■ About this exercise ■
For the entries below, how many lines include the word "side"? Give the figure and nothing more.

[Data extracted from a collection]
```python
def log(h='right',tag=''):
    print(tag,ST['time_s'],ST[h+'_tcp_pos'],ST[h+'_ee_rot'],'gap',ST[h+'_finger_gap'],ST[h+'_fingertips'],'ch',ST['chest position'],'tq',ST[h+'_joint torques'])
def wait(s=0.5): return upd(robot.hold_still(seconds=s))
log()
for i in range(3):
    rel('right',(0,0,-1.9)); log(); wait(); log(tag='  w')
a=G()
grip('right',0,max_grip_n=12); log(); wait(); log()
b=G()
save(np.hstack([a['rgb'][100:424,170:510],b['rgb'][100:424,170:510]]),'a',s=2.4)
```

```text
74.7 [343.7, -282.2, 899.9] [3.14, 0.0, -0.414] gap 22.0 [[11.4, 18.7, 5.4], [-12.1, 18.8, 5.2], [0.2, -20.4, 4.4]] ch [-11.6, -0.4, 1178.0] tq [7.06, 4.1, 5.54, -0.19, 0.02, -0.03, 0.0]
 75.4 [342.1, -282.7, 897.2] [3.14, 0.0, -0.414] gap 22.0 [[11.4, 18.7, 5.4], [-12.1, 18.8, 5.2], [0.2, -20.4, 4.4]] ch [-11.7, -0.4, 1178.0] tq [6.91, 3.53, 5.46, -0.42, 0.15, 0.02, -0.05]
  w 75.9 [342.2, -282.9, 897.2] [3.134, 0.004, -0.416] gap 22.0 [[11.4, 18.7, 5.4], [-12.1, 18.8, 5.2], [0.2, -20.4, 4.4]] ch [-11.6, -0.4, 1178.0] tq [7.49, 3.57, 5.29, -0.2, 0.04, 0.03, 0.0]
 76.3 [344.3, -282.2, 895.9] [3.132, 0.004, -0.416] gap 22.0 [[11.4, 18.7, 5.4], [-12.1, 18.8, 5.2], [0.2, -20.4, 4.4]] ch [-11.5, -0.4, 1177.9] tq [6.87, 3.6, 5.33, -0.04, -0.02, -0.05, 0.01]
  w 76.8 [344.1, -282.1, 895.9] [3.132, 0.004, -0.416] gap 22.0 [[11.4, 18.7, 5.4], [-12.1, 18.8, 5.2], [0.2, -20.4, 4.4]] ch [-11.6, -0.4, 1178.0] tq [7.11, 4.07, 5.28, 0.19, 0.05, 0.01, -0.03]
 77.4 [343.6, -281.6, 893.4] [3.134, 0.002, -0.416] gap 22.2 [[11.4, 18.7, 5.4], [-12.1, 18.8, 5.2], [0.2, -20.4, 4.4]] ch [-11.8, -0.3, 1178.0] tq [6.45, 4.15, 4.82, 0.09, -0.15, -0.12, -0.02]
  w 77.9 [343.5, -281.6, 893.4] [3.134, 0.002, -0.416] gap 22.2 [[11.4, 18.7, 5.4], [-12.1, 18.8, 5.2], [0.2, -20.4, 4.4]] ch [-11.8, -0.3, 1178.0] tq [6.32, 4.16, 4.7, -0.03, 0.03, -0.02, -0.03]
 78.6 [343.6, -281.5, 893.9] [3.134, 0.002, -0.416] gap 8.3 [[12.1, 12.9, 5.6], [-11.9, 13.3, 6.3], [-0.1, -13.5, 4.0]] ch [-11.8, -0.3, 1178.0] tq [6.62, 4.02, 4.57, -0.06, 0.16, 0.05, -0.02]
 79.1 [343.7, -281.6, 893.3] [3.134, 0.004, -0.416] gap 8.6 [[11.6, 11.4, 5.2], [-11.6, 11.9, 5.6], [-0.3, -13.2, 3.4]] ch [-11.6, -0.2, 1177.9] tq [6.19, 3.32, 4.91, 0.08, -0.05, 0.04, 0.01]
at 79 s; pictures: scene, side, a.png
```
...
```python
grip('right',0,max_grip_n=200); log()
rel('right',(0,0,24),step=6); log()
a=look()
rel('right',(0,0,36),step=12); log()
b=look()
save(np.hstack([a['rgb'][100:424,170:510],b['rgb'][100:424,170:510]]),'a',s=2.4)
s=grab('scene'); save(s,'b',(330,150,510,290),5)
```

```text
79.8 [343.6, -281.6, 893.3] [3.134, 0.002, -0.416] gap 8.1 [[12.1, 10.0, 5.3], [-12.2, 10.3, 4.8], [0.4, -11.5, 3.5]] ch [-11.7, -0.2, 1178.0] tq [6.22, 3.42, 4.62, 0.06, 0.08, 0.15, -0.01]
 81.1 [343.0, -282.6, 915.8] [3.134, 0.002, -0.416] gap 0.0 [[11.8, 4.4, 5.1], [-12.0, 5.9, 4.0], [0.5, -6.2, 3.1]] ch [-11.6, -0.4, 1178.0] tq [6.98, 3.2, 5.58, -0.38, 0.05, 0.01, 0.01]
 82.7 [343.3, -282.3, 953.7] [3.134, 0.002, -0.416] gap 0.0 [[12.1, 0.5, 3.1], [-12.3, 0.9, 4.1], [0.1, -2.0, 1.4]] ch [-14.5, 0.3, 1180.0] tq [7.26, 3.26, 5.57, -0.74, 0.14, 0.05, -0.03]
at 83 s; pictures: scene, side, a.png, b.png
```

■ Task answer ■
2